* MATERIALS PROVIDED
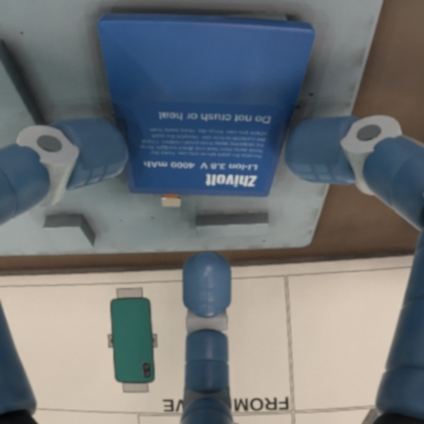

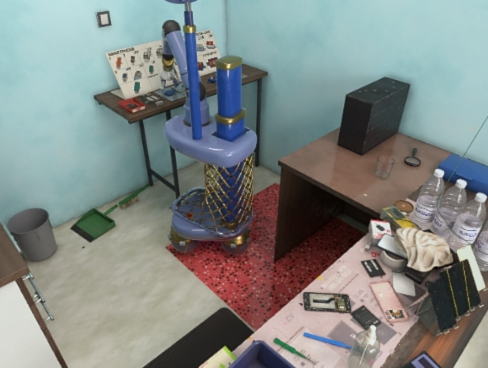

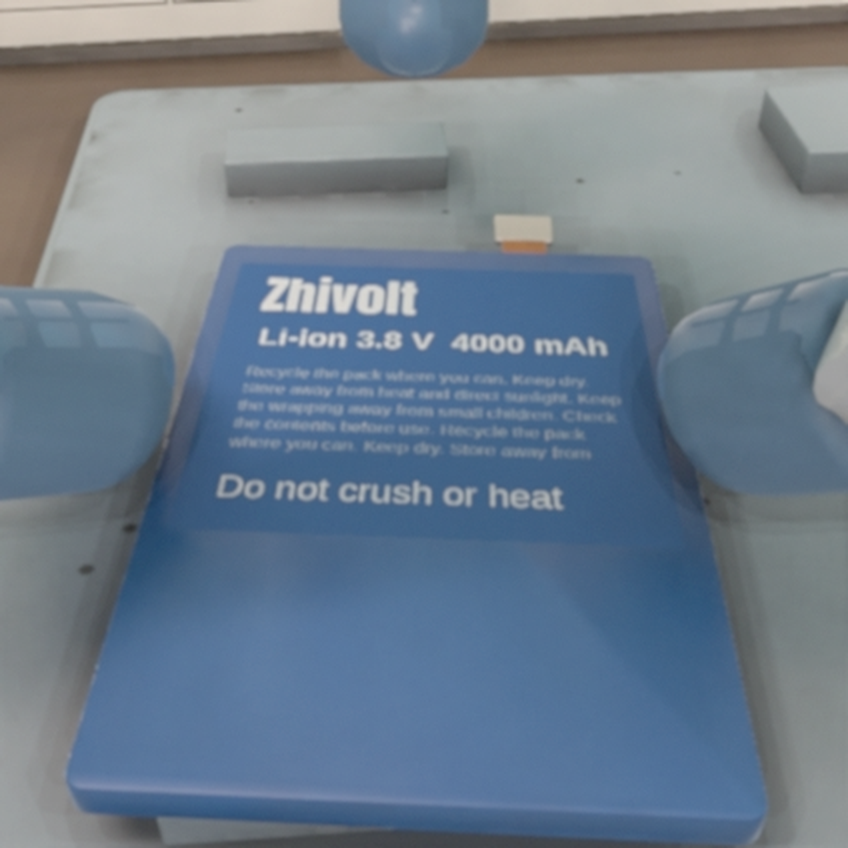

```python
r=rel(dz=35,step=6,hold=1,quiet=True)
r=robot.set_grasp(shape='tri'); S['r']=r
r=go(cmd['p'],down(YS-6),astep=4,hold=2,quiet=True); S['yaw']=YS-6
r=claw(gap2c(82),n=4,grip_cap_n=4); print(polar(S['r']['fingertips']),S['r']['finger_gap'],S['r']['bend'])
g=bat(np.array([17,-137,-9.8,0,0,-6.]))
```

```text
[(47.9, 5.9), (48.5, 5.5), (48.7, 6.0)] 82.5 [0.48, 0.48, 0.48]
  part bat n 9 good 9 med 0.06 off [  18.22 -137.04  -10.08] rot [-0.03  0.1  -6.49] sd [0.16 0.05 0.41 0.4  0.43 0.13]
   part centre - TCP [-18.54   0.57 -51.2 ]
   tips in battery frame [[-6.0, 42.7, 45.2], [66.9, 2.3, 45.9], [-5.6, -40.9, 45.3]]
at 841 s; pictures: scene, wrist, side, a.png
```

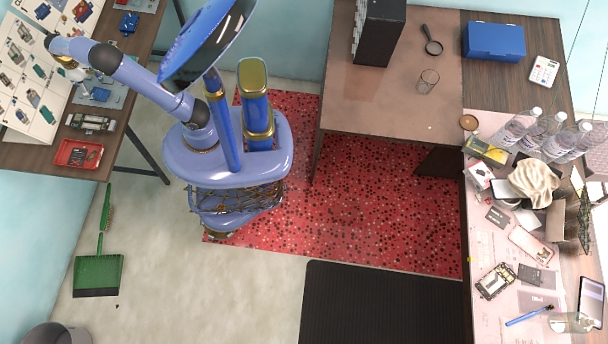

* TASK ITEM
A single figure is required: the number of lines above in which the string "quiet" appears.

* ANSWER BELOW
2